Existe aquele ditado popular: “Assombração sabe para quem aparece”. Ou seja, cabe a você, enquanto repórter, de antemão, estabelecer os limites. No mundo político existem pessoas sem qualquer escrúpulo ou limite. Todos nós sabemos disso. A mulher, principalmente, tem que ter muito cuidado com as cantadas, as investidas. Comigo, na maioria das vezes, na primeira cortada funcionou. Mas não falo só de assédio. O jornalista tem que tomar certos cuidados para que os políticos não achem que são amigos dele. Político gosta de ter amigo jornalista porque sabe que pode se beneficiar disso.  Eu não tenho nenhum amigo político. Nenhum. Eu tenho fontes. Eu evito ao máximo sair para almoçar ou jantar com políticos. Isso só ocorreu em casos raros, quando não tinha outro horário ou quando eu estava com um grupo de jornalistas, ou seja, virava um almoço ou jantar institucional. Jantar sozinha com político? Nunca! Sempre marco de ir ao gabinete, durante o expediente, ou de ir tomar um café no próprio Congresso. Aquele papo de que tem que conversar com político fora do trabalho para obter informação privilegiada é algo que eu não vejo necessidade. Os políticos sabem muito bem como a relação com jornalistas funciona. Eles também precisam repassar informação para a imprensa.

 

Como é atualmente a sua relação com o Pará?
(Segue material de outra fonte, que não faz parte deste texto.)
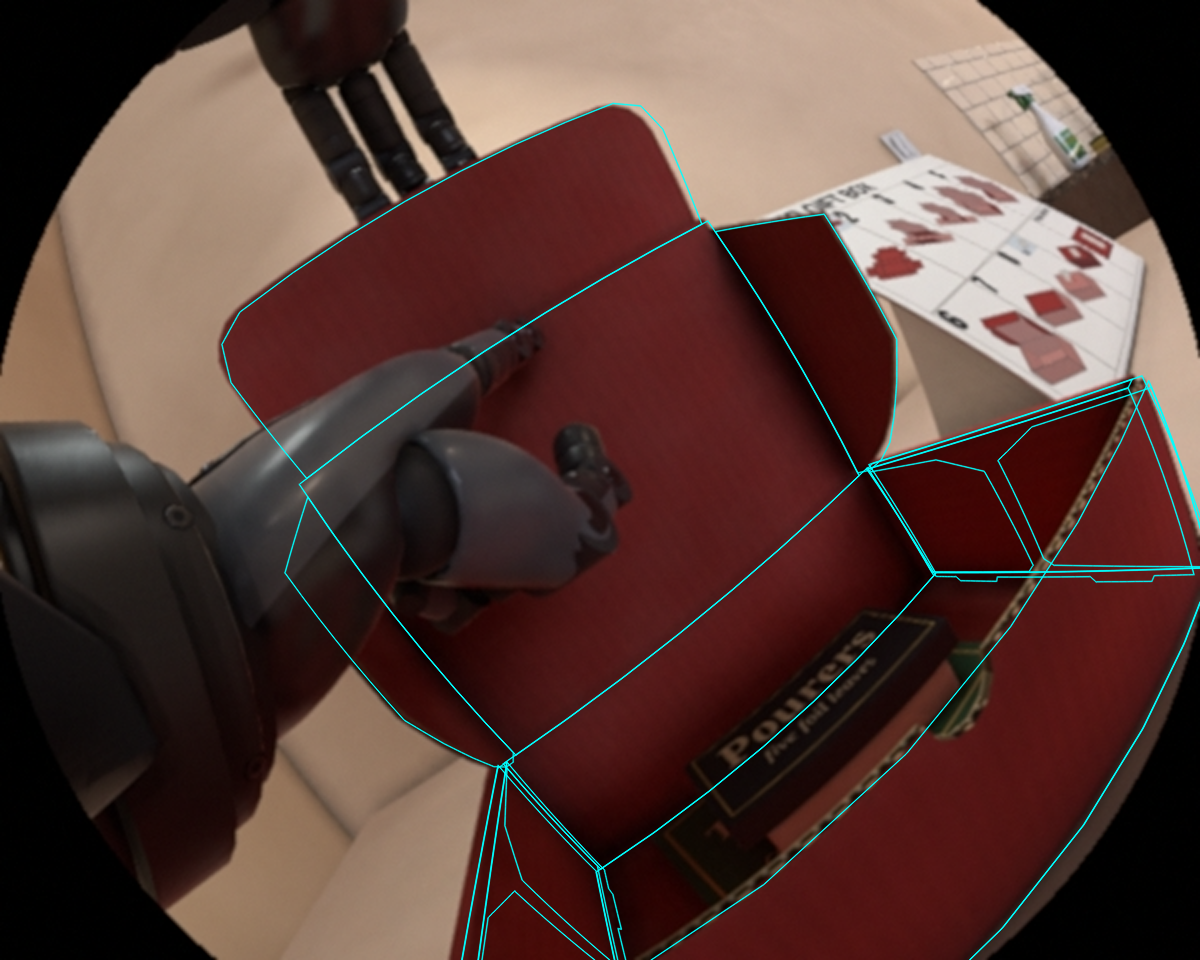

A minha família toda mora aí, inclusive meu pai e minha mãe, que graças a Deus ainda estão vivos. A única que mora fora sou eu. O meu plano quando eu fui embora de Belém era me formar, ficar uns dois anos ganhando experiência e retornar para atuar na imprensa local. Sempre tive vontade de voltar, mas a vida foi me levando para outros caminhos. Eu vivo indo a Belém. Pelo menos duas vezes por ano. Tento ir no Círio de Nazaré, no Natal ou no aniversário de algum parente. Confesso que gostaria de ir mais, até porque os meus pais já estão idosos e eu queria ficar mais perto deles. Adoro também as praias do Pará. Na minha opinião, não existem mais bonitas. As nossas praias são um segredo bem guardado dos paraenses, pois ainda são desconhecidas. Adoro ir a Salinas, Algodoal, Mosqueiro, Curuçá, Ajuruteua... Eu ia a Ajuruteua quando ninguém ia! Levava cinco horas para chegar lá de barco. Tenho uma nostalgia muito grande do Pará. Às vezes me passa vagamente pela cabeça voltar a morar em Belém. Mas ainda tenho muitas coisas para fazer aqui no sudeste. Tem a questão pessoal também, pois o meu marido é paulista. A gente mora no Rio de Janeiro, mas São Paulo é ao lado. Sinto muita falta da comida! Tenho certeza absoluta que não existe comida como a paraense! Como jornalista, eu queria ter algo mais sistemático de cobertura na Amazônia. Em qualquer lugar da região eu me sinto em casa. Eu realmente estou no meu elemento quando piso na Amazônia.